For making pastry, use corn starch or tapioca flour and some almond flour in the mixture as this helps provide a good level of crispiness. Have a go at making a traditional style shortbread cake using the rubbing in method.


When you make up your baking mixtures, you are almost guaranteed to require more moisture than you would if you were using wheat-based flours as many of the gluten free flours absorb more liquid. Additions such as psyllium husk or xanthan gum also absorb a significant quantity of water; so, if you make up a recipe, it may be quite soft and sticky initially, but it will firm up quite rapidly as the husk or gum absorbs the water. If you aren’t careful, you may end up with a very dry batter/dough.

Dough mixtures work best when they are initially quite wet as this allows the rising mixture the flexibility it needs to expand as much as possible. Additional flour will be incorporated when you undertake the second kneading, so don’t worry of it looks a bit soggy to start with; just make sure you have a well-floured surface and hands when you start the second knead.

The secret is to add a bit at a time until you get the desired consistency. It’s always easier to add more than try and other ingredients because a mixture is too wet. Baking tends to require a greater accuracy of measured ingredients than other forms of cooking, so if your mixture is too wet, it is difficult to get the proportions right afterwards.

Outlined below is a table containing some basic information about a wide range of gluten free flours and their uses in baking and cooking.

Using starchy flour or bean flours is a good method of producing a vegan and gluten-free roux style sauce. Some of the starchy flours collapse when the starch granules explode so avoid these as you will simply end up with a runny mess. The best flours are soya, chickpea, sweet rice or arrowroot.
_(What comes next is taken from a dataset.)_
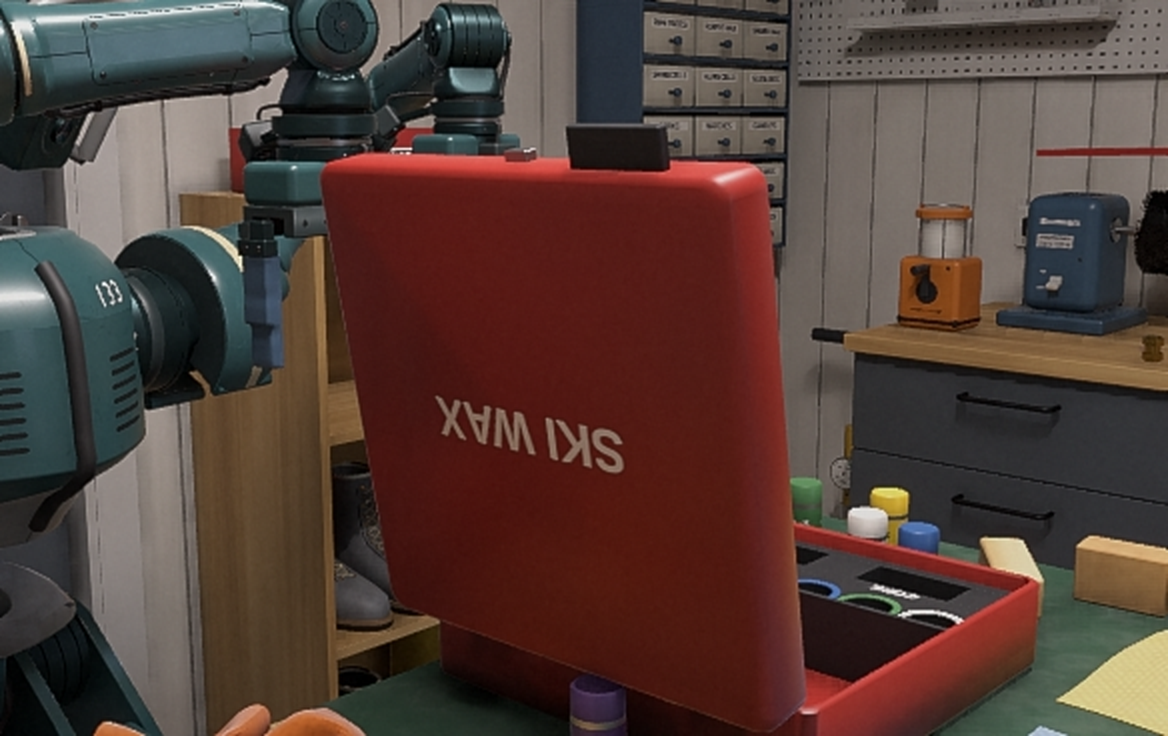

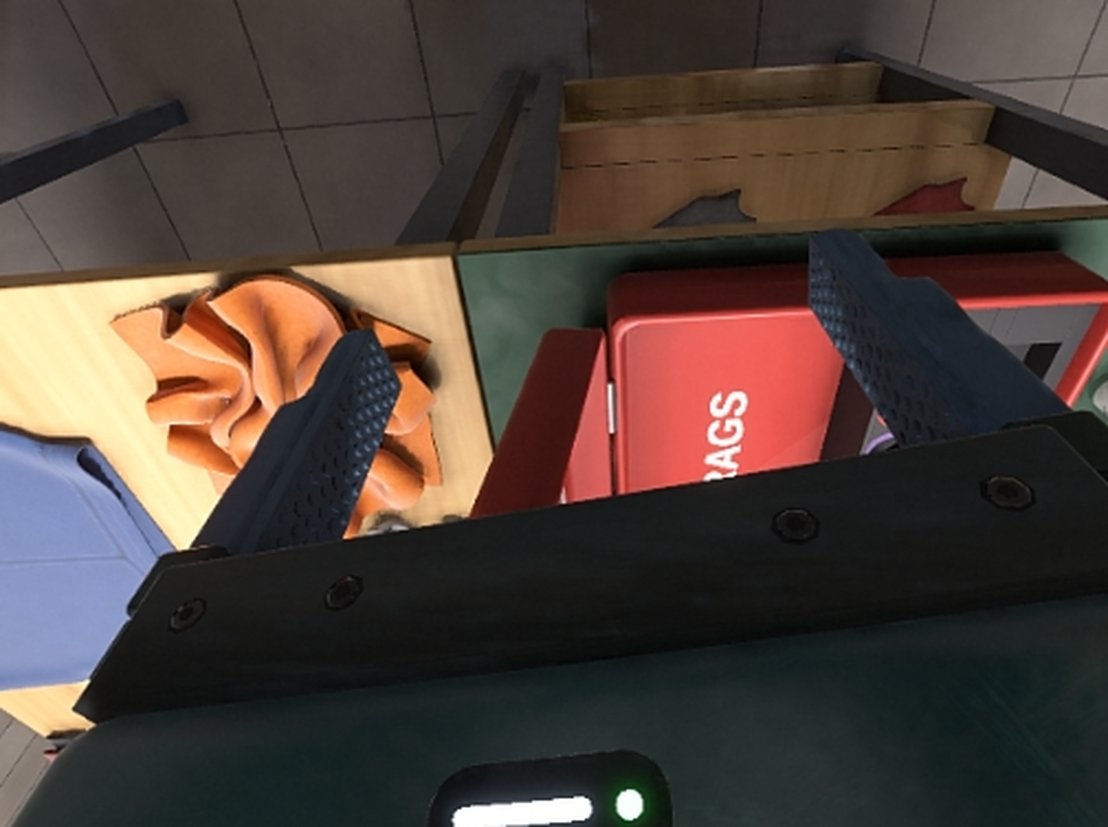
It is also possible to make a number of biscuits and pastries that use ground nuts and seeds rather than flours for people who wish to reduce their carbohydrate intake. More detail is available in the article about the use of nuts in vegan and gluten free cooking.


One of the loveliest methods to make GF breads is to use a pasta madre (sourdough starter). This is created by using the wild yeasts that are available in the home. The GF flours are used to provide the necessary sugars to feed this awesome fermented food. There is an article dedicated to making, storing and using a pasta madre to find out more about this little wonder. Any GF recipes using pasta madre usually call for the addition of baking powder or a little bit of yeast to get the dough to rise, but I have found that by putting my dough into an oven at about 30°C and making a very wet dough (which is quite difficult to handle), it rises beautifully without the addition of further raising agents.